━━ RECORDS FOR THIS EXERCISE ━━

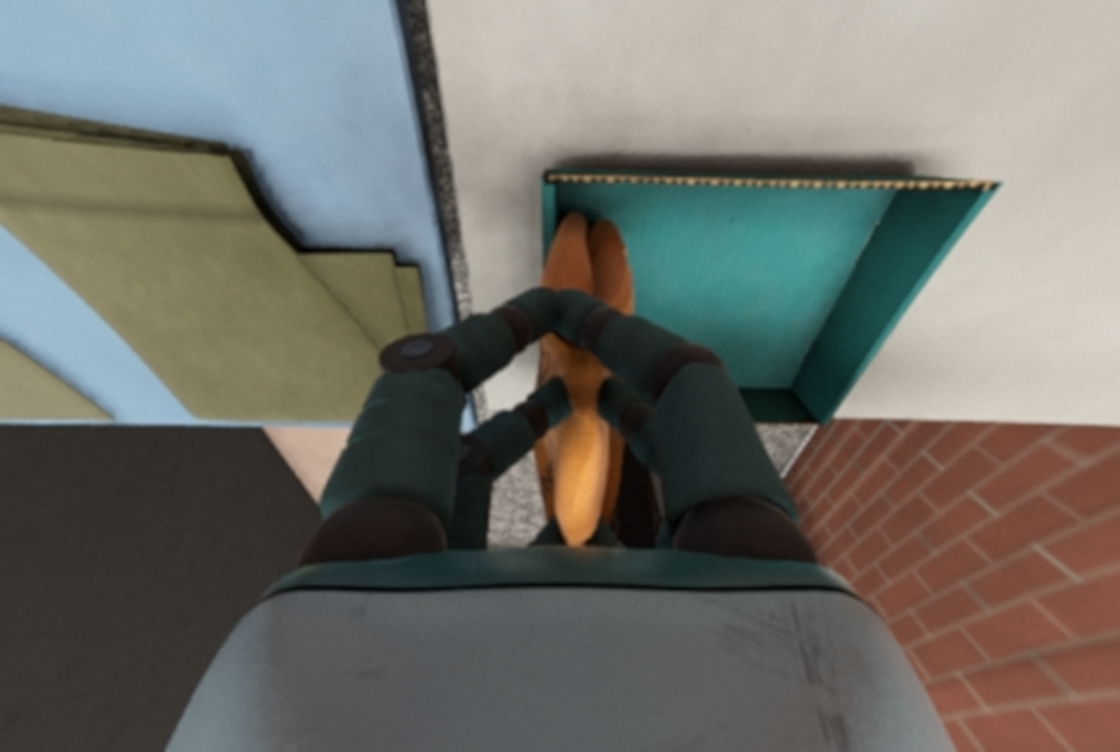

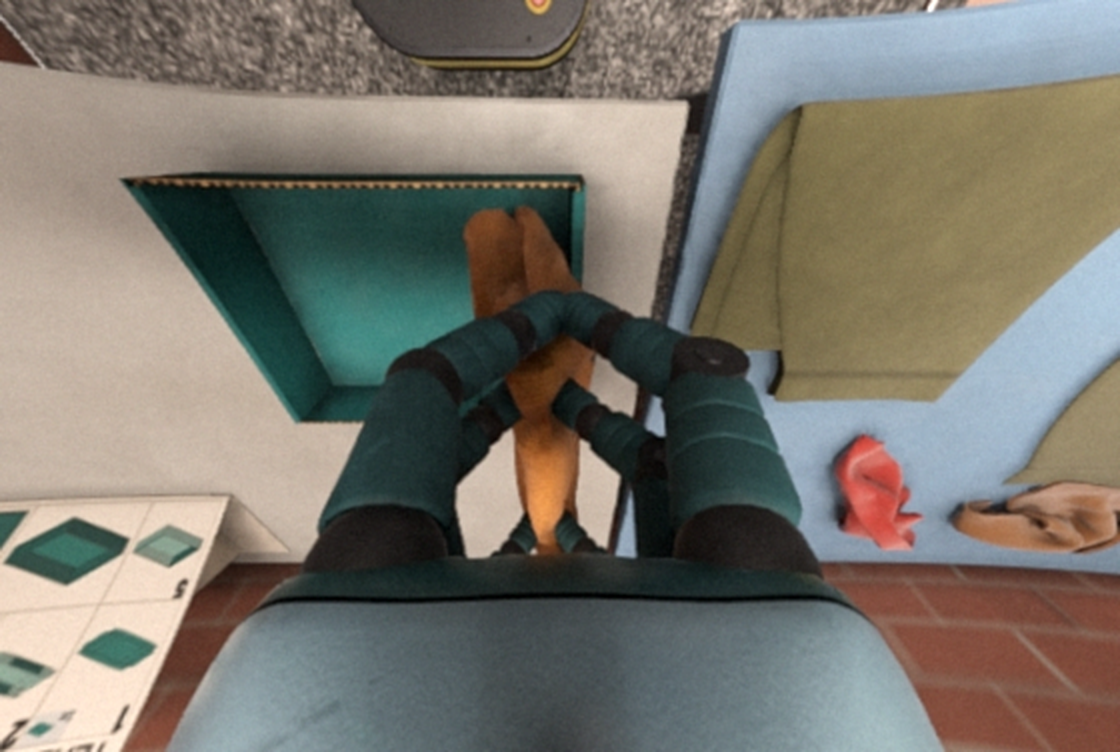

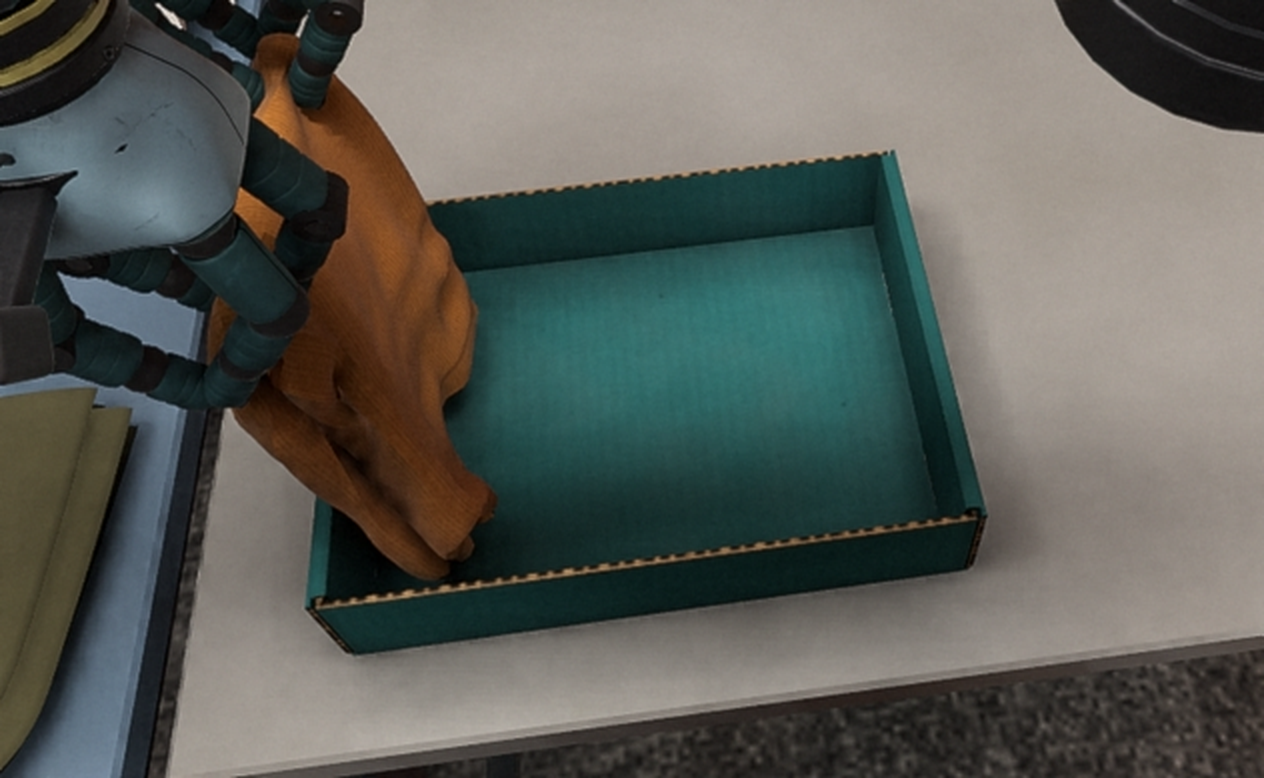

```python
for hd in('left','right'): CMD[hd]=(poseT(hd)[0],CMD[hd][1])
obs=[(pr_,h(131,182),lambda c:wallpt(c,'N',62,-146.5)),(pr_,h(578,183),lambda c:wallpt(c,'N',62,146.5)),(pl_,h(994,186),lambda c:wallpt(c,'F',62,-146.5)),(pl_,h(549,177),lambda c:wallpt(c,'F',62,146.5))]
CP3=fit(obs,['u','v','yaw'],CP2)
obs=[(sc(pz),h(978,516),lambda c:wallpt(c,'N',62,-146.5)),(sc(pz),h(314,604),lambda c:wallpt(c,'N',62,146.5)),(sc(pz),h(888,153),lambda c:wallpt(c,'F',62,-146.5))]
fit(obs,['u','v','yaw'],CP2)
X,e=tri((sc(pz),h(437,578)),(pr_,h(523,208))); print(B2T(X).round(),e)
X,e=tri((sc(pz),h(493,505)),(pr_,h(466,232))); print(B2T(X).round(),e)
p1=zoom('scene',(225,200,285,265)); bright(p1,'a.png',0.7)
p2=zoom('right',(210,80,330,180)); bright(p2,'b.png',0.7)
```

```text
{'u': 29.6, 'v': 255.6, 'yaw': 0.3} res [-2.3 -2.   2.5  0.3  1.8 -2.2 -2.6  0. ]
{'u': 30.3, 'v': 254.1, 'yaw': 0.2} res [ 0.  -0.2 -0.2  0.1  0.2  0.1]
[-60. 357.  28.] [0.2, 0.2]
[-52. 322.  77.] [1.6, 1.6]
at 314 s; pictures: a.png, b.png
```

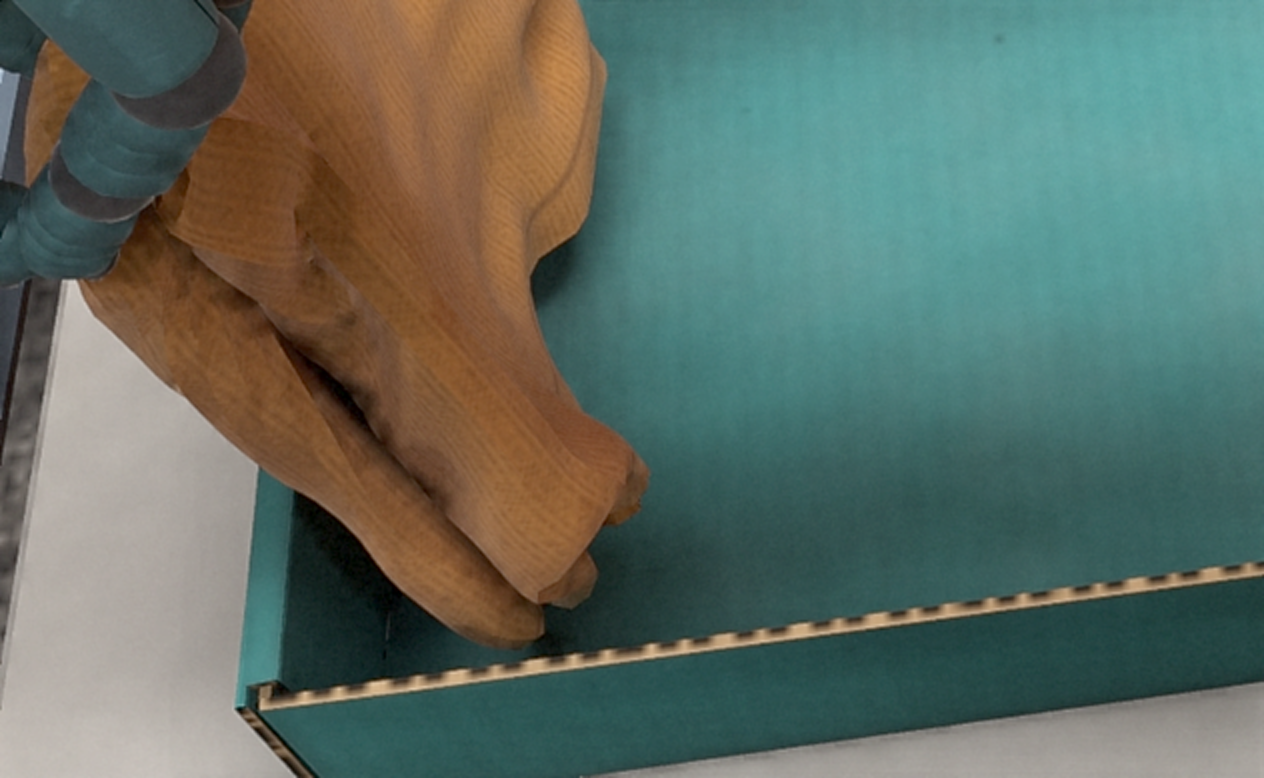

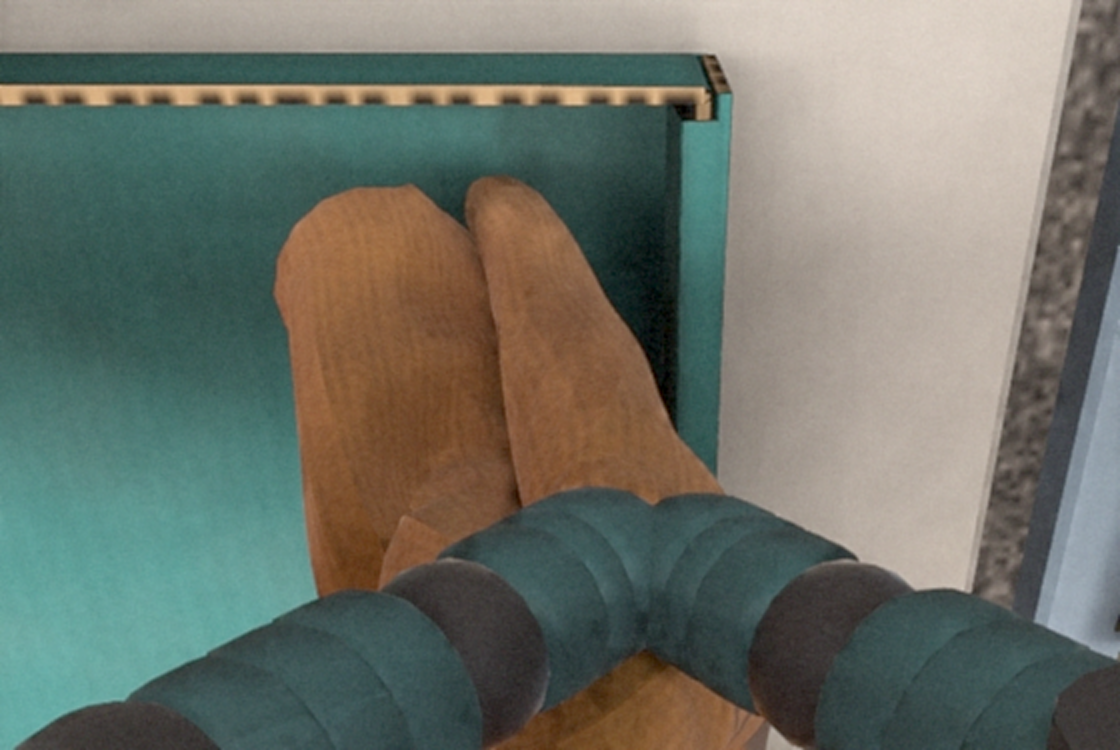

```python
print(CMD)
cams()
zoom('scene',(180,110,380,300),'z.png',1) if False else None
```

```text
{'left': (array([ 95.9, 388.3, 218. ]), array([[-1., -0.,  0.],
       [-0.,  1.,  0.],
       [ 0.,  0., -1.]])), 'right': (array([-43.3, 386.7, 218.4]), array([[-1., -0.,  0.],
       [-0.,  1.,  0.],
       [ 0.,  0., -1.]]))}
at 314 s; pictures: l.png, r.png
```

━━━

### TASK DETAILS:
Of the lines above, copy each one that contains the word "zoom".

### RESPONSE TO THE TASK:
p1=zoom('scene',(225,200,285,265)); bright(p1,'a.png',0.7)
p2=zoom('right',(210,80,330,180)); bright(p2,'b.png',0.7)
zoom('scene',(180,110,380,300),'z.png',1) if False else None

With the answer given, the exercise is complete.